The Consequences of Poor Epistenology in age of AI
Everything described above has existed for decades and has cost organizations enormous amounts of money, talent, and potential. But what is coming makes all of that look manageable. For the first time in history, the agents doing knowledge work alongside humans are not themselves human. AI systems are not passive tools — they produce outputs that carry the implicit authority of knowledge. They make recommendations. They synthesize information. They inform decisions. And every single one of those AI systems has its own epistemology built into it — its own method for separating what counts as knowledge from what does not. Do you know what that epistemology is? Do you understand where it succeeds and where it fails? Do you have any framework for evaluating whether what your AI system tells you is knowledge or sophisticated-sounding nonsense? If you cannot answer those questions with genuine substance, you are now operating with two unexamined epistemologies compounding each other — yours and the machine's.
For executives specifically, the implications extend even further.

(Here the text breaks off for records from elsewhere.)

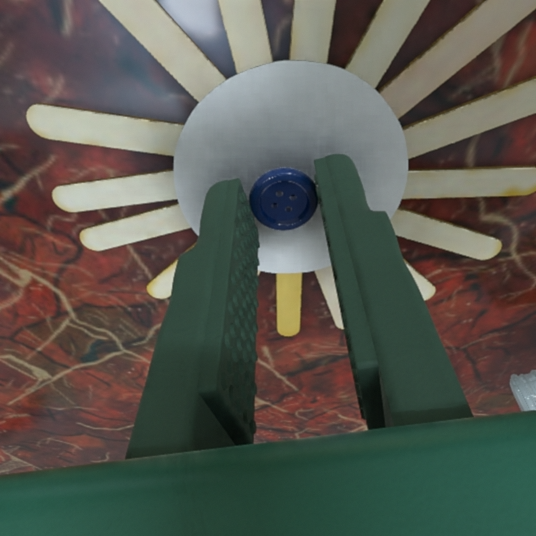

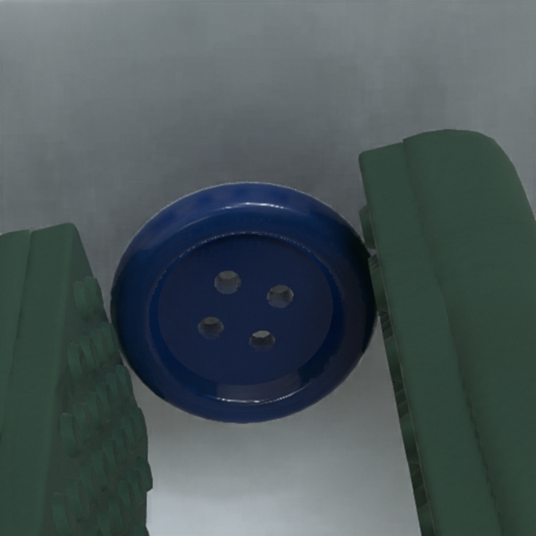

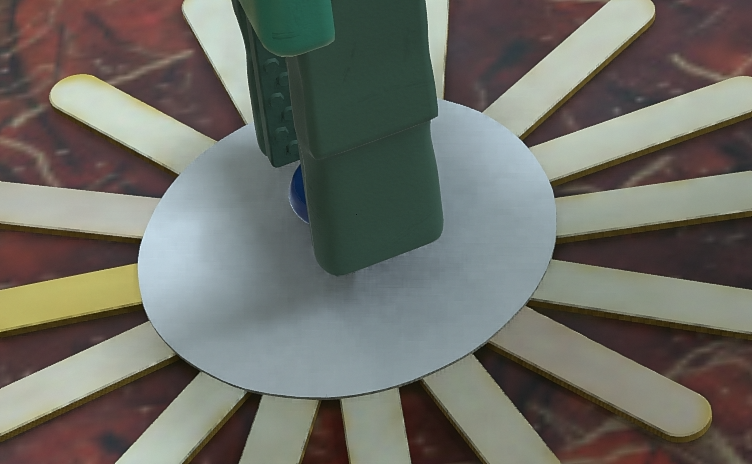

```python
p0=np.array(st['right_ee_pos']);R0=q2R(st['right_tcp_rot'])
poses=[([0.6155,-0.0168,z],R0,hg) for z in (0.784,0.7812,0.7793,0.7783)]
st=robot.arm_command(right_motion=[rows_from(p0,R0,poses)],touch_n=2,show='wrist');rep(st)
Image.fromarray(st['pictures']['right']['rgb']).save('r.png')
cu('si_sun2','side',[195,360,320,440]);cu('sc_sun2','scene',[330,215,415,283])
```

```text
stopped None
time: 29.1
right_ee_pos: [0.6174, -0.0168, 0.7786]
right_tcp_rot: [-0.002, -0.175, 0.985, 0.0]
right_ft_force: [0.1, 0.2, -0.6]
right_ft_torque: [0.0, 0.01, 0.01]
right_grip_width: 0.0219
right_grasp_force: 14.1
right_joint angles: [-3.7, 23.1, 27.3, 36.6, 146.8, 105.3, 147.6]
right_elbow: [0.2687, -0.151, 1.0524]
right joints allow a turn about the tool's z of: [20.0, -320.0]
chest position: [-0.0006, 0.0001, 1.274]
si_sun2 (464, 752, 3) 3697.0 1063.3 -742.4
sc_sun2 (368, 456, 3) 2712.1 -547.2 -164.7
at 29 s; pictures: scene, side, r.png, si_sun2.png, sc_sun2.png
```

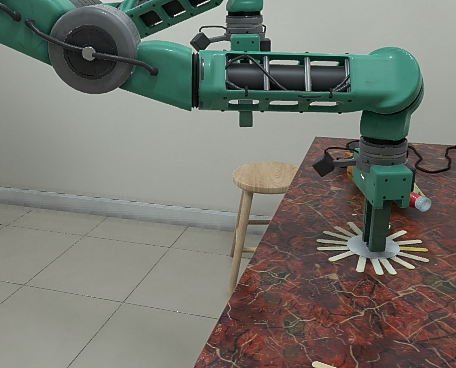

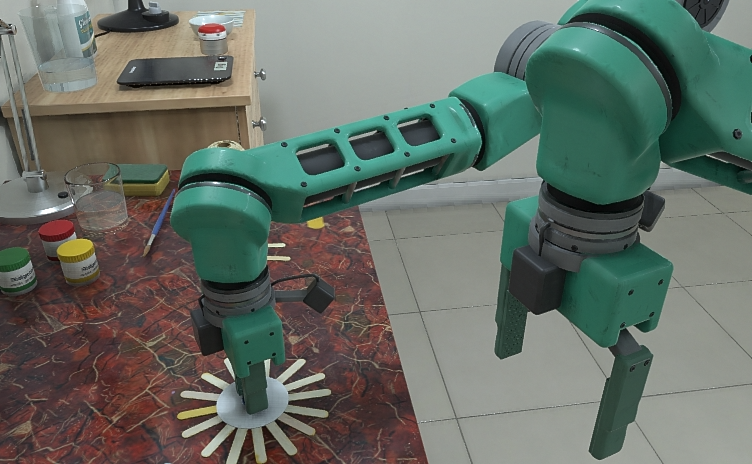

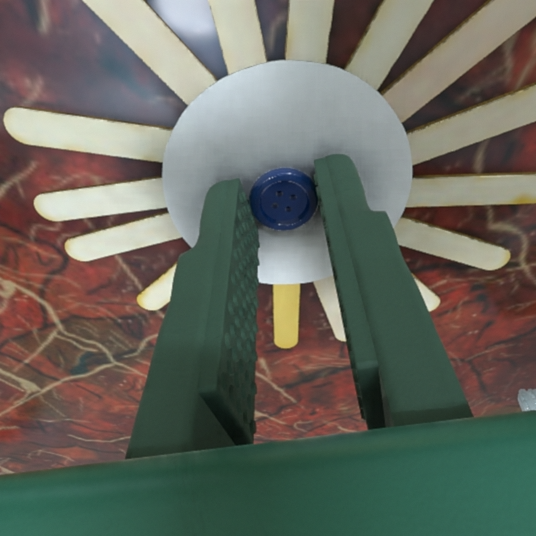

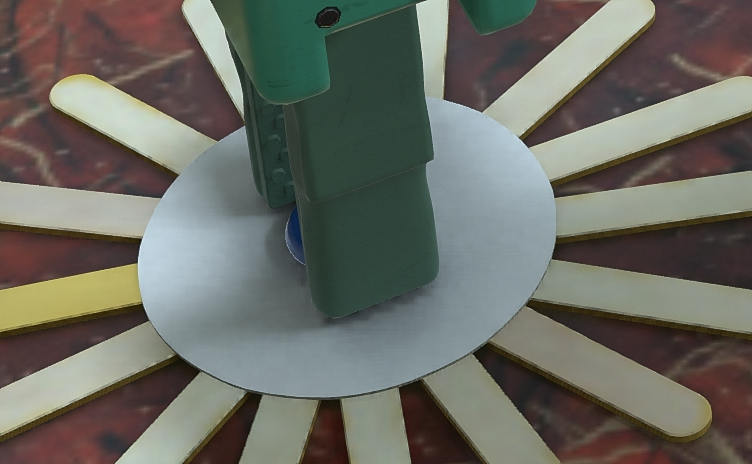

AI will force a reorganization of how companies are structured, how management functions, how hierarchies are designed, and how decisions get made. If a CXO can now query an AI for the kind of operational detail that previously required entire management layers, then the entire social and structural architecture of the organization has to change. Every one of those changes will be made based on what those executives believe they know. If what they believe is pseudo-knowledge filtered through a broken epistemological method — and dressed up in the additional authority that AI outputs tend to carry — the consequences will not be slow and recoverable. They will be fast and catastrophic. A pilot cannot learn to fly a plane by just flying it, because the cost of errors during learning is total. Pilots learn in simulators. Good epistemology is the closest thing that leaders in the age of AI have to a simulator. Without it, you are flying live.
A Final Word
If any of this feels too abstract or too philosophical for a business context, we understand the instinct and we reject it completely. Philosophy is not abstract decoration. The fundamental operating assumptions of every organization, every management methodology, every leadership philosophy in use today are the ideas of philosophers — most of them centuries old, most of them never updated, and most of them unexamined by the executives who act on them daily. The world was not changed by kings or emperors or executives. It was changed by philosophers. You are still running on Aristotle's logic, Descartes' rationalism, and frameworks built on top of them — frameworks that were constructed for a world that no longer exists. It is time to refresh the philosophy. It is genuinely not as hard as it sounds. But it cannot be done in a tweet, a video, or a listicle — and if someone is suggesting otherwise, that itself is the wrong epistemology at work.